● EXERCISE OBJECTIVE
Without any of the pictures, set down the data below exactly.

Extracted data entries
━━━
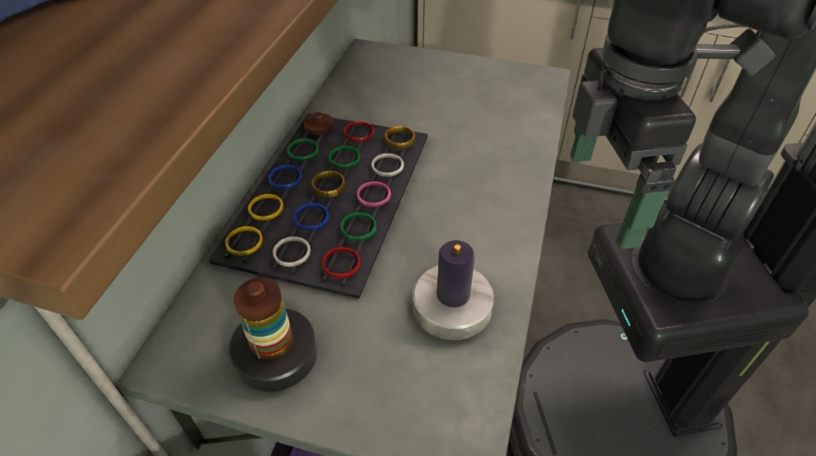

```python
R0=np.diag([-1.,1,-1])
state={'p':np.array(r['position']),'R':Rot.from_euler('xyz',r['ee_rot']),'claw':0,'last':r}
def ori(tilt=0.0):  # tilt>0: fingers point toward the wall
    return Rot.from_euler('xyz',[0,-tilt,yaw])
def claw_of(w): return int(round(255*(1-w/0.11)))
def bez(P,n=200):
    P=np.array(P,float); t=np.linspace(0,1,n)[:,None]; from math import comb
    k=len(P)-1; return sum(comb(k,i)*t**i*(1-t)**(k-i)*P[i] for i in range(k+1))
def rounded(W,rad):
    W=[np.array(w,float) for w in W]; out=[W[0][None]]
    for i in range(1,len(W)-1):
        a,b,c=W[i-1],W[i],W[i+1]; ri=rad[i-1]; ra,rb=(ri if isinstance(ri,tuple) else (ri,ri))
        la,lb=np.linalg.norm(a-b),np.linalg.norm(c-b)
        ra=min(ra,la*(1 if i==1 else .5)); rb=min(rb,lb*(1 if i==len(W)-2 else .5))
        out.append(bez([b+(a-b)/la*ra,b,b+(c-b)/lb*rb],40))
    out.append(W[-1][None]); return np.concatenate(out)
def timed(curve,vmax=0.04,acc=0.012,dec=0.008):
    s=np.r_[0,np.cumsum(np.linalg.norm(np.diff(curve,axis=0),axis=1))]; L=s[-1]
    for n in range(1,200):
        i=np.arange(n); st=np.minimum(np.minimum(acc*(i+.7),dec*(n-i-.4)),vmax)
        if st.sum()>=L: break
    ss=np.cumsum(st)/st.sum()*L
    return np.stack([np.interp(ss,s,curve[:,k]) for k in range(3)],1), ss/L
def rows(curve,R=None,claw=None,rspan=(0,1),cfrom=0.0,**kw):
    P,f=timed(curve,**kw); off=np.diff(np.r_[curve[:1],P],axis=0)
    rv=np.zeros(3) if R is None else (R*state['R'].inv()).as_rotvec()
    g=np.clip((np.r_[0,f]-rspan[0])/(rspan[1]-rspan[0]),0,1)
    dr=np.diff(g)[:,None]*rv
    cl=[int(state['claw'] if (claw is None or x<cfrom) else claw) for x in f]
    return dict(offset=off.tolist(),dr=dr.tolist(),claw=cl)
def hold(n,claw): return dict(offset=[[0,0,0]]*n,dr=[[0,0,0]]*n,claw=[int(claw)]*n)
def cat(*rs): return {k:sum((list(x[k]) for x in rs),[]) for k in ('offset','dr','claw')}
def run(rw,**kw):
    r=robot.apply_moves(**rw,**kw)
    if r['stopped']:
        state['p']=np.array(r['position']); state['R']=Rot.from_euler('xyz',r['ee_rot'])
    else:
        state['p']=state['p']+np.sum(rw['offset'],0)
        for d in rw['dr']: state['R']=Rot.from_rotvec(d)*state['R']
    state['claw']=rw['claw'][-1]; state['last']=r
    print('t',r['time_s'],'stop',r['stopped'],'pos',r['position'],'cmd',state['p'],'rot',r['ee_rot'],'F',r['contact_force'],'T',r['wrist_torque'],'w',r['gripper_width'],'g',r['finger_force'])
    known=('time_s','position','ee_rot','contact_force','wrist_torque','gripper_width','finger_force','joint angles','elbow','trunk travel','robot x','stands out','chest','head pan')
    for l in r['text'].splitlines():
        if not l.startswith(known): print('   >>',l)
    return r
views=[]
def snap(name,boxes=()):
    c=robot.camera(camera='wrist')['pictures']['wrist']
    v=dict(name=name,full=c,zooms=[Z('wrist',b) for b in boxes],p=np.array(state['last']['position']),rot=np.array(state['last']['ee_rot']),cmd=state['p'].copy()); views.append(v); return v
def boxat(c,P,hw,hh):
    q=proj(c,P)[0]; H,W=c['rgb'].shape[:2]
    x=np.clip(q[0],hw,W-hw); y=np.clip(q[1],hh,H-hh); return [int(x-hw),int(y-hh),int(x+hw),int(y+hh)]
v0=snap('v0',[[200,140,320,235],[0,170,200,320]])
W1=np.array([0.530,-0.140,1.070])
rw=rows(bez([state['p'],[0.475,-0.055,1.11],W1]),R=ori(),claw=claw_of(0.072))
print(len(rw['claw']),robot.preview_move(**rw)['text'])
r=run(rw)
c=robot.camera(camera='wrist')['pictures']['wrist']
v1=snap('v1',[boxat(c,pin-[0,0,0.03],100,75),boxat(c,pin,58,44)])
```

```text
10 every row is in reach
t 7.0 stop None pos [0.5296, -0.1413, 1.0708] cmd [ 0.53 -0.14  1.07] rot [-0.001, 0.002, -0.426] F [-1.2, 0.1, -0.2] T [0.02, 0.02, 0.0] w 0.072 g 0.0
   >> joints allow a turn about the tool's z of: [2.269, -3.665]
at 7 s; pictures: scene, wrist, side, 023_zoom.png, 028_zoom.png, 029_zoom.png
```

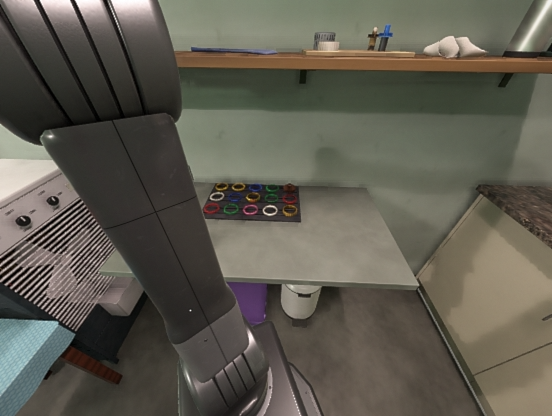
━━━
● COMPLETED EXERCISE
```python
R0=np.diag([-1.,1,-1])
state={'p':np.array(r['position']),'R':Rot.from_euler('xyz',r['ee_rot']),'claw':0,'last':r}
def ori(tilt=0.0):  # tilt>0: fingers point toward the wall
    return Rot.from_euler('xyz',[0,-tilt,yaw])
def claw_of(w): return int(round(255*(1-w/0.11)))
def bez(P,n=200):
    P=np.array(P,float); t=np.linspace(0,1,n)[:,None]; from math import comb
    k=len(P)-1; return sum(comb(k,i)*t**i*(1-t)**(k-i)*P[i] for i in range(k+1))
def rounded(W,rad):
    W=[np.array(w,float) for w in W]; out=[W[0][None]]
    for i in range(1,len(W)-1):
        a,b,c=W[i-1],W[i],W[i+1]; ri=rad[i-1]; ra,rb=(ri if isinstance(ri,tuple) else (ri,ri))
        la,lb=np.linalg.norm(a-b),np.linalg.norm(c-b)
        ra=min(ra,la*(1 if i==1 else .5)); rb=min(rb,lb*(1 if i==len(W)-2 else .5))
        out.append(bez([b+(a-b)/la*ra,b,b+(c-b)/lb*rb],40))
    out.append(W[-1][None]); return np.concatenate(out)
def timed(curve,vmax=0.04,acc=0.012,dec=0.008):
    s=np.r_[0,np.cumsum(np.linalg.norm(np.diff(curve,axis=0),axis=1))]; L=s[-1]
    for n in range(1,200):
        i=np.arange(n); st=np.minimum(np.minimum(acc*(i+.7),dec*(n-i-.4)),vmax)
        if st.sum()>=L: break
    ss=np.cumsum(st)/st.sum()*L
    return np.stack([np.interp(ss,s,curve[:,k]) for k in range(3)],1), ss/L
def rows(curve,R=None,claw=None,rspan=(0,1),cfrom=0.0,**kw):
    P,f=timed(curve,**kw); off=np.diff(np.r_[curve[:1],P],axis=0)
    rv=np.zeros(3) if R is None else (R*state['R'].inv()).as_rotvec()
    g=np.clip((np.r_[0,f]-rspan[0])/(rspan[1]-rspan[0]),0,1)
    dr=np.diff(g)[:,None]*rv
    cl=[int(state['claw'] if (claw is None or x<cfrom) else claw) for x in f]
    return dict(offset=off.tolist(),dr=dr.tolist(),claw=cl)
def hold(n,claw): return dict(offset=[[0,0,0]]*n,dr=[[0,0,0]]*n,claw=[int(claw)]*n)
def cat(*rs): return {k:sum((list(x[k]) for x in rs),[]) for k in ('offset','dr','claw')}
def run(rw,**kw):
    r=robot.apply_moves(**rw,**kw)
    if r['stopped']:
        state['p']=np.array(r['position']); state['R']=Rot.from_euler('xyz',r['ee_rot'])
    else:
        state['p']=state['p']+np.sum(rw['offset'],0)
        for d in rw['dr']: state['R']=Rot.from_rotvec(d)*state['R']
    state['claw']=rw['claw'][-1]; state['last']=r
    print('t',r['time_s'],'stop',r['stopped'],'pos',r['position'],'cmd',state['p'],'rot',r['ee_rot'],'F',r['contact_force'],'T',r['wrist_torque'],'w',r['gripper_width'],'g',r['finger_force'])
    known=('time_s','position','ee_rot','contact_force','wrist_torque','gripper_width','finger_force','joint angles','elbow','trunk travel','robot x','stands out','chest','head pan')
    for l in r['text'].splitlines():
        if not l.startswith(known): print('   >>',l)
    return r
views=[]
def snap(name,boxes=()):
    c=robot.camera(camera='wrist')['pictures']['wrist']
    v=dict(name=name,full=c,zooms=[Z('wrist',b) for b in boxes],p=np.array(state['last']['position']),rot=np.array(state['last']['ee_rot']),cmd=state['p'].copy()); views.append(v); return v
def boxat(c,P,hw,hh):
    q=proj(c,P)[0]; H,W=c['rgb'].shape[:2]
    x=np.clip(q[0],hw,W-hw); y=np.clip(q[1],hh,H-hh); return [int(x-hw),int(y-hh),int(x+hw),int(y+hh)]
v0=snap('v0',[[200,140,320,235],[0,170,200,320]])
W1=np.array([0.530,-0.140,1.070])
rw=rows(bez([state['p'],[0.475,-0.055,1.11],W1]),R=ori(),claw=claw_of(0.072))
print(len(rw['claw']),robot.preview_move(**rw)['text'])
r=run(rw)
c=robot.camera(camera='wrist')['pictures']['wrist']
v1=snap('v1',[boxat(c,pin-[0,0,0.03],100,75),boxat(c,pin,58,44)])
```

```text
10 every row is in reach
t 7.0 stop None pos [0.5296, -0.1413, 1.0708] cmd [ 0.53 -0.14  1.07] rot [-0.001, 0.002, -0.426] F [-1.2, 0.1, -0.2] T [0.02, 0.02, 0.0] w 0.072 g 0.0
   >> joints allow a turn about the tool's z of: [2.269, -3.665]
at 7 s; pictures: scene, wrist, side, 023_zoom.png, 028_zoom.png, 029_zoom.png
```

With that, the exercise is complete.